The invention relates to a casting member, a casting method, and a method of manufacturing a lubricant used for casting.

BACKGROUND ART

Conventionally, there has been known an art of forming a predetermined membrane on a molding surface (a molten metal contact surface) of a mold with a view to reducing the mold release resistance in die casting or the like (e.g., see Patent Document 1).

In Patent Document 1, there is disclosed an art of forming a membrane on a molding surface of a mold by coating a surface of a base material of the mold with a nano carbon film containing a nano carbon group such as carbon nano tubes and the like and applying a fullerene group thereonto. In this case, the gap of the nano carbon film is filled with the fullerene group, and irregularities on the surface of the nano carbon film are subdued to reduce the mold release resistance.

RELATED ART DOCUMENT

Patent Document

• Patent Document 1: Japanese Patent Application Publication No. 2010-36194 (JP-2010-36194 A)

SUMMARY OF THE INVENTION

Problem to be Solved by the Invention

On the other hand, there is a knowledge that in the case where a casting process is promoted through the use of a casting mold on which the nano carbon film and a fullerene film are formed, the surface of the base material is impregnated with the fullerene group. There is also a knowledge that due to this impregnation of the surface of the base material with the fullerene group, a membrane is strengthened and contributes toward prolonging the life of the mold, but causes a decrease in fluidity.

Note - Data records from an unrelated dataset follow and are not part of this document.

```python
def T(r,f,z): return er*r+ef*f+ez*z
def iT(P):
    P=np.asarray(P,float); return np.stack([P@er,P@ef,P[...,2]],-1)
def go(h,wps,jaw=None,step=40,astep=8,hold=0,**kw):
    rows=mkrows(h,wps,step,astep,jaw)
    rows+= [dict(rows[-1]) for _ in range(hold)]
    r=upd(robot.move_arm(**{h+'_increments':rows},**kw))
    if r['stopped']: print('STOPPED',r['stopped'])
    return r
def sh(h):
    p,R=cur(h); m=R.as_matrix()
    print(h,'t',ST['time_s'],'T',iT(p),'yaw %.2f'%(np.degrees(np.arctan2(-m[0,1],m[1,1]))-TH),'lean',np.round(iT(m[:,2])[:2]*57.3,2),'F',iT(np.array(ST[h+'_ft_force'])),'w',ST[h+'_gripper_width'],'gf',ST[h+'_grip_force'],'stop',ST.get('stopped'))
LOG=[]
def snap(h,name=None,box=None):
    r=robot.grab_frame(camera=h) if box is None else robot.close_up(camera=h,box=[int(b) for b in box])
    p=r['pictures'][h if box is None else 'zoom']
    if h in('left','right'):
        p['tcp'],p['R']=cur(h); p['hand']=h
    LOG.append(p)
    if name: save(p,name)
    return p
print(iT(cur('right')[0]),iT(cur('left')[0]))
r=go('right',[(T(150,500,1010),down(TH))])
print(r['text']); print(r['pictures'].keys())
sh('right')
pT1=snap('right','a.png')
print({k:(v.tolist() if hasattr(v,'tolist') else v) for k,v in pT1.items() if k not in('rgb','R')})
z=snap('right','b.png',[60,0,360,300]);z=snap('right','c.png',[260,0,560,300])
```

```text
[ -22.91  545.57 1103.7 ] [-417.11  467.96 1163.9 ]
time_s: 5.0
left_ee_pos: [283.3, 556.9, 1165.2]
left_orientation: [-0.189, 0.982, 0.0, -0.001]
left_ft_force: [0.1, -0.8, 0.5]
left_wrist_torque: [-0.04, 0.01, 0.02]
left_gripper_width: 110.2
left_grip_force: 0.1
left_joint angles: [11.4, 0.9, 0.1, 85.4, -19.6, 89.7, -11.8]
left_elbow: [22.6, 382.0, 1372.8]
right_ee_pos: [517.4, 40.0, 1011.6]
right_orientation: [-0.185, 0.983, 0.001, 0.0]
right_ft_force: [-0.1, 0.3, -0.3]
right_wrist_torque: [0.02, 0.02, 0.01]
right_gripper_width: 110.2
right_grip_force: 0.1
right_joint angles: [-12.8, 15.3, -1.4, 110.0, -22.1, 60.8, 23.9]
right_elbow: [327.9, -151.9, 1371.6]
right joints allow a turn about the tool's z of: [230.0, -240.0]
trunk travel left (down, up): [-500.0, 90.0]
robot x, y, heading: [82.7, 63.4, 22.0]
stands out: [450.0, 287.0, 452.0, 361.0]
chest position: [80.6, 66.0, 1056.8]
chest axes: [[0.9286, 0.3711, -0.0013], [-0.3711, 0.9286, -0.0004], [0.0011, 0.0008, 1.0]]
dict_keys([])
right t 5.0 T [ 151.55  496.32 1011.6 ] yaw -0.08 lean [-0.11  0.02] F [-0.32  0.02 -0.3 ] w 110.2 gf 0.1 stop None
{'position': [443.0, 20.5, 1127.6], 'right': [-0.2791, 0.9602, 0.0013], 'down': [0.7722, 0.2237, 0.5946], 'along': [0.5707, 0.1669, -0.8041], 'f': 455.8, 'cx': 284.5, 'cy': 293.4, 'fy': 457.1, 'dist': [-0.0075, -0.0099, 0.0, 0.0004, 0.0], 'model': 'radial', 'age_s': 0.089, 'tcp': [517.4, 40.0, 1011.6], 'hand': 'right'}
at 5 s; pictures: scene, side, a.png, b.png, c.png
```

Besides, it is generally known that the cost of the process of applying the fullerene group is high.

It is a task of the invention to provide a casting member that maintains mold releasability and fluidity even when casting is carried out a large number of times. Besides, it is another task of the invention to provide an art capable of realizing, at low cost, a process of applying a lubricant to a molten metal contact surface of a casting member and performing a surface treatment, for the purpose of, for example, omitting a process of applying a mold releasing agent to a cavity surface of a casting mold for each casting process, softening casting conditions such as a fall in the temperature of a molten metal, a pressure resistance and the like on a molten metal contact surface of the casting member, and the like.

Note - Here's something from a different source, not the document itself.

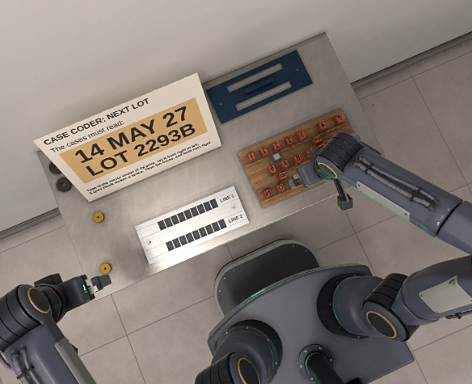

Means for Solving the Problem

In a casting member according to the invention, a nano carbon layer that is constituted by a nano carbon group is formed on a molten metal contact surface of the casting member, and a lubricant having a pulverulent body that is constituted by BN, graphite, talc or silica as a main component is applied onto the nano carbon layer.

The casting member in the invention is a member that is used for casting such as die casting, vacuum casting or the like, and refers to, for example, a member included in a casting device such as a mold, a plunger sleeve, a plunger chip or the like.

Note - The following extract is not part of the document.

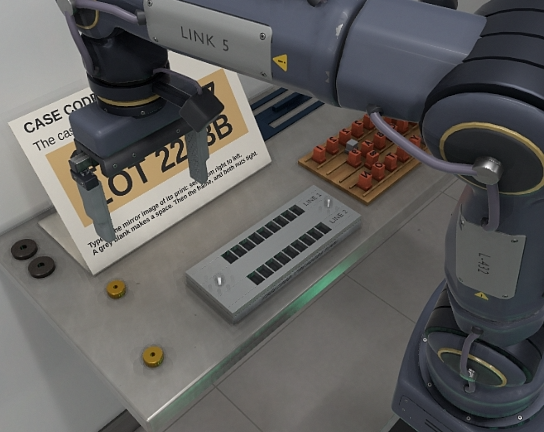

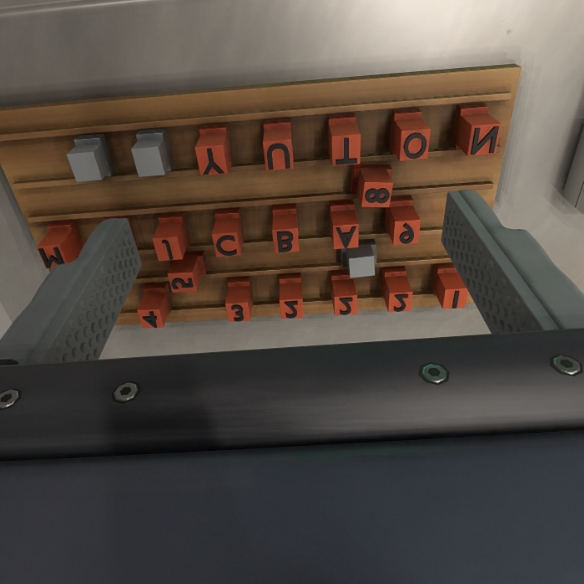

It is preferable that a nitrided layer be formed between the nano carbon layer and the cavity surface when the nano carbon layer is formed, and that the lubricant that is applied to the nano carbon layer have a BN pulverulent body as a main component.

It is preferable that irregularities of 10 μm or less be formed on a surface of the nano carbon layer, and that a powder diameter of the pulverulent body contained in the lubricant be smaller than a size of the irregularities of the nano carbon layer.

A casting method according to the invention includes a process of forming a nano carbon layer that is constituted by a nano carbon group, on a molten metal contact surface of a casting member, and a process of subjecting the molten metal contact surface of the casting member to a surface treatment by applying a lubricant, which has a pulverulent body constituted by BN, graphite, talc or silica as a main component, onto the nano carbon layer.

The casting member in the invention is a member that is used for casting such as die casting, vacuum casting or the like, and refers to, for example, a member included in a casting device such as a mold, a plunger sleeve, a plunger chip or the like.

It is preferable that a nitrided layer be formed between the nano carbon layer and the molten metal contact surface of the casting member in the process of forming the nano carbon layer on the molten metal contact surface of the casting member, and that the lubricant that is applied to the nano carbon layer have BN as a main component.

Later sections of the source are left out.